By Manolo Serapio Jr
MANILA (Reuters) - Gold stabilised near a three-month top early on Wednesday, its safe-haven appeal kept intact by concerns over a wobbly global economy that has put share markets under pressure.
Buying from China, the world's top gold consumer, ahead of next week's Lunar New Year holiday, also supported the metal, said Brian Lan, managing director at Singapore-based gold dealer GoldSilver Central.
"There's not a lot of alternatives for China at the moment and funds are now moving to invest in gold," said Lan who sees gold sustaining its strength through the first quarter.
Spot gold was flat at $1,128.12 an ounce by 0216 GMT, not far below Tuesday's peak of $1,130.30, its strongest since Nov. 3.
Among the best performing assets so far this year, gold has gained more than 6 percent after losing 10.4 percent in 2015.
U.S. gold for April delivery was up 0.2 percent at $1,128.90 an ounce.
There may be enough momentum for bullion to rise above $1,160 and test the $1,200 mark, said Lan. Gold last reached $1,200 in June last year.
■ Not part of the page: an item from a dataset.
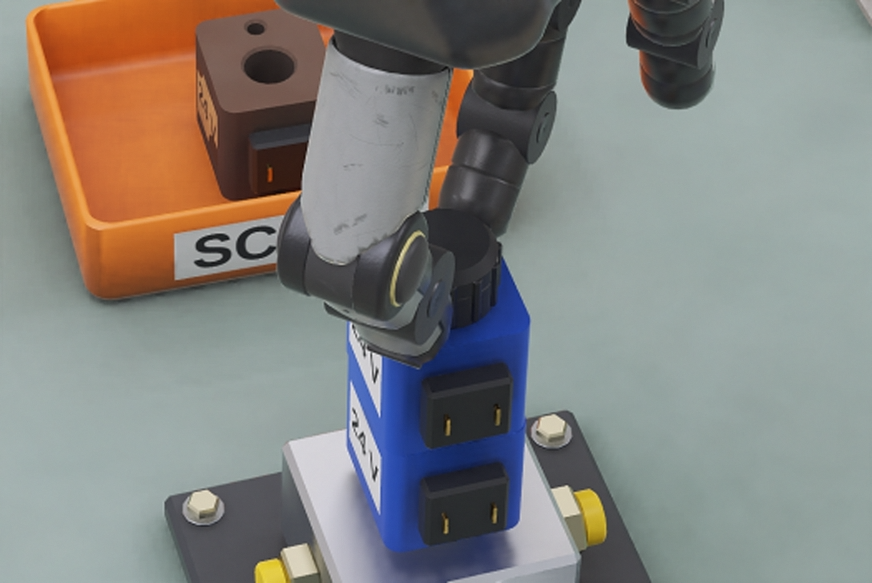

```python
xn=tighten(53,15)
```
"A weaker U.S. dollar, lower oil and fragile equity markets are in combination good for gold. We remain bullish as the economic trends do not argue for lower bullion in our view," HSBC analyst James Steel wrote to clients.
Oil stayed near multi-year lows on Wednesday and Asian stocks dropped again as worries over a slowing global economy kept investors away from risky assets.
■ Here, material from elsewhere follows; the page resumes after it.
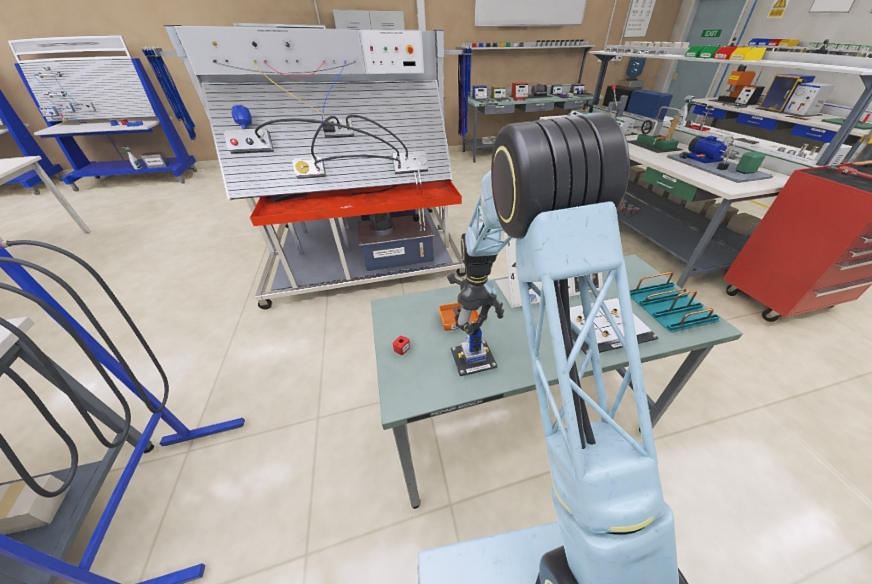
Global interest rates are likely to go even lower before they rise as financial market volatility and the spectre of deflation raise fresh doubts about central banks' ability to fulfil their mandates, policymakers and economists said.
That should be supportive for gold, an asset that thrives on uncertainty.
Expectations that the Federal Reserve may also go easy on raising interest rates amid the global economic headwinds had helped gold rise the most in a year in January.
Spot silver was flat at $14.30 an ounce and so was palladium at $489.31. Platinum gained 0.7 percent to $856.05 per ounce.